It is extremely difficult to watch Nick Kyrgios quit a tennis match and not feel something.
Nick Kyrgios and the fury of watching wasted greatness


Rage, maybe, is what comes to you. Or disappointment. Perhaps, for the more uncharitable of us, schadenfreude.
But you have to feel something watching someone this good continually crash out of tournaments early, or play as if he’s late for an orthodontist appointment. At times it’s as if Kyrgios has to force himself to play poorly, so skilled, practiced, and perfectly built he is to play tennis. Just out of muscle memory he’ll smash a 130-mph serve on the line, then purposefully junk up his form and heave over two hideous ones to double fault on the very next point. You could spend a lifetime playing this game and never hit a serve as beautiful as the one Kyrgios goes out of his way to fuck up.
Kyrgios did it again, for the umpteenth time, on Wednesday, in a match against his countryman John Millman at the US Open. After losing the first set 3-6, Kyrgios came back and won the second easily, 6-1. Then, in a third set he lost 4-6, he started rubbing his shoulder, had the ballboy stretch him out, received a code violation for dropping a hard F-bomb in earshot of a linesman, argued it with the chair umpire, then lost a final set 1-6 in which at times he appeared to be smacking the ball out of bounds in order to get out of there as quickly as possible.
For fans of tennis, it was another Kyrgios Moment. If you follow the game at all you will probably have read about these, in any number of the illuminating profiles or essays about the 22-year-old Australian. The locations of these moments change, and each has a different flavor, but in essence they are all the same: The brilliant young player exits a tournament early in a match most thought he would win. Also he’ll yell at someone, often using imaginative expletives, about something.
The shoulder discomfort complicates the moment this time, of course, and it’s entirely possible that Kyrgios hurt himself and was doing his best to get off the court quickly to preserve his body.
After the match, Kyrgios said as much. He spoke about the injury, his disappointment, and closed, in an almost heartbreaking moment, by saying, “I keep letting people down. I don’t know.”
This is part of what’s so difficult about trying to follow Kyrgios’ career. His forthright answers about his own struggles with motivation, about the loneliness of top-flight tennis, about disappointing the fans who love him, they are all so completely at odds with the player you watch on the court.
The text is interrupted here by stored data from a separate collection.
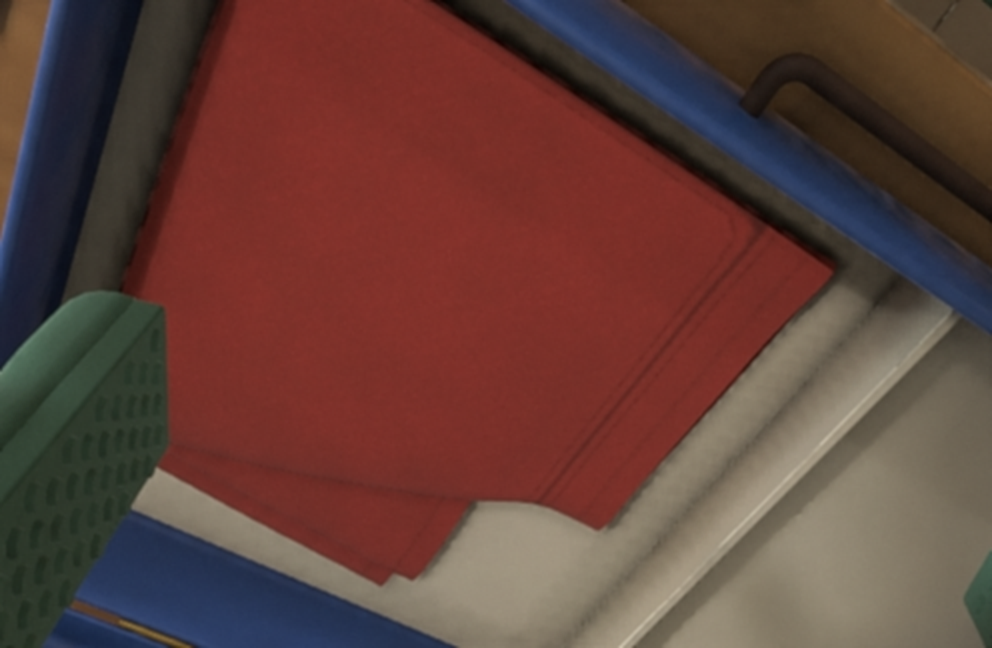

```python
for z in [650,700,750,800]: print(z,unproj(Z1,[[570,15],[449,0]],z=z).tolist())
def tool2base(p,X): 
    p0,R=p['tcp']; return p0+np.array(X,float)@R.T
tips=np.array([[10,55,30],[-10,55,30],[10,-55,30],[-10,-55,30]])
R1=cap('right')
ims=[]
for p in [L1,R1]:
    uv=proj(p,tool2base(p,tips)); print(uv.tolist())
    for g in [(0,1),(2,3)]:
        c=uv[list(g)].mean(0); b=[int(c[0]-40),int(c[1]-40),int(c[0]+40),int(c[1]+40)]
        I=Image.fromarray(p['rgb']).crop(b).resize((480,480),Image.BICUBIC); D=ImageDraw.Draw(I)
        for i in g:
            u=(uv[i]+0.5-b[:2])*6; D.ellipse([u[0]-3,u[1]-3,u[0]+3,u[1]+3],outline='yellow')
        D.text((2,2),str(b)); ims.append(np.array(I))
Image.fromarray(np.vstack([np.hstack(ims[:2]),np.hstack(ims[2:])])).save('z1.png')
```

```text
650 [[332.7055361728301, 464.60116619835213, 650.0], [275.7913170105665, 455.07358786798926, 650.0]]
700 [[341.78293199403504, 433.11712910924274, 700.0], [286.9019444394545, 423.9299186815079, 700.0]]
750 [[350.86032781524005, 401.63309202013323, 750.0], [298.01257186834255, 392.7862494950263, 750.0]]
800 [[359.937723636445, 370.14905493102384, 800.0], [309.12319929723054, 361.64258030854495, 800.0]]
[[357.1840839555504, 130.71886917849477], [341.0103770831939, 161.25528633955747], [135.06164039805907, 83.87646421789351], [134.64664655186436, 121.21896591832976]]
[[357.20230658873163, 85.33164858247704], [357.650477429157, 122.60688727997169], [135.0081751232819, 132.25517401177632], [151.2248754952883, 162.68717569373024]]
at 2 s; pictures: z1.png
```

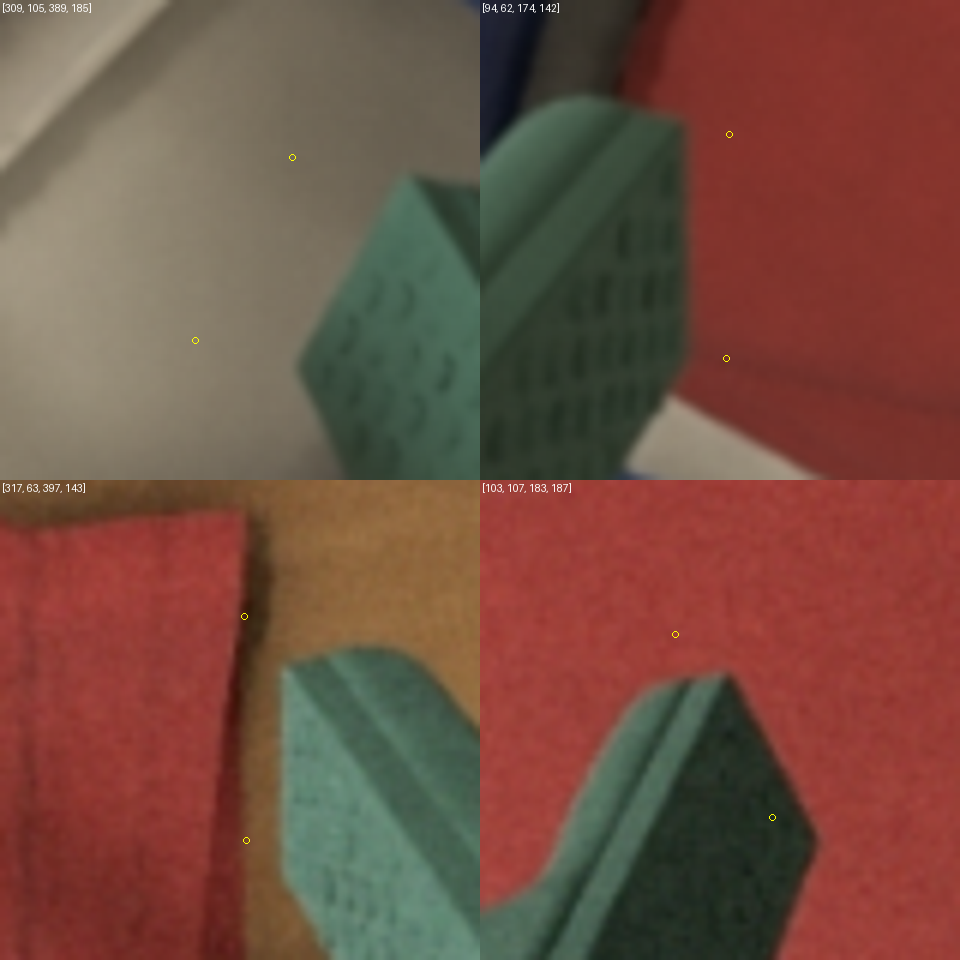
For less empathetic fans — and there are plenty — that fourth and final set was an all-too-typical showing from Kyrgios, a player who looks as if he were constructed in a laboratory to play tennis. Listed at 6’4 and 187 pounds, Kyrgios is broad shouldered but quick, with the type of hand-eye coordination only a few people alive have ever been blessed to be born with.
So Adonis-like is he, it’s tempting to just paint Kyrgios as a physical freak, someone who was gifted this game. That’s not right, though. No one is born being able to return a 120-mph serve, or hit a cross-court backhand to within an inch, both things Kyrgios can do with regularity, if he’s in the mood. Kyrgios trained, a lot, hours and hours, more time than you or I could ever probably fathom, to get to where he is.
Which, of course, makes it all the more flabbergasting watching him walk away from a US Open like he did on Wednesday.
The match will spark the usual debate on Kyrgios. Whether or not he is wasting his talent. If he’s throwing it all away. Kyrgios’ play drives many sportswriters nuts, as many of them (myself included) harbor deep-down fantasies about what it would have been like if we’d been able to play a sport at the top level. You know, if we’d only had the talent that Kyrgios seems so set on squandering.
(The match on Wednesday had my bud Dan Wolken arguing about what the meaning of “talent” even is. ... Do you see what this guy is doing to us?)
There will be a line drawn in the sand on Kyrgios, on how we’re all supposed to feel about this. If you’re an optimist, you’ll say that Kyrgios doesn’t owe the game of tennis anything, that he’s honest with media, and trying his best, and was injured this time, just as he was injured for the last five Grand Slams, and if this is how he wants to play, then that’s fine. If you skew more cynical, you’ll argue that Kyrgios sure seems to behave horribly an awful lot for someone who is supposedly trying his best, and has shown a troubling pattern of quitting on matches, injured or not.
I’m not entirely sure where I fall. I guess I am angry. It is maddening to watch Kyrgios at times, though for me it’s not because he owes himself, or the game of tennis, anything. My anger is purely for a selfish reason: I like watching beautiful tennis. And Kyrgios seems determined to make sure that, at least when his mood turns, I am not able to do that.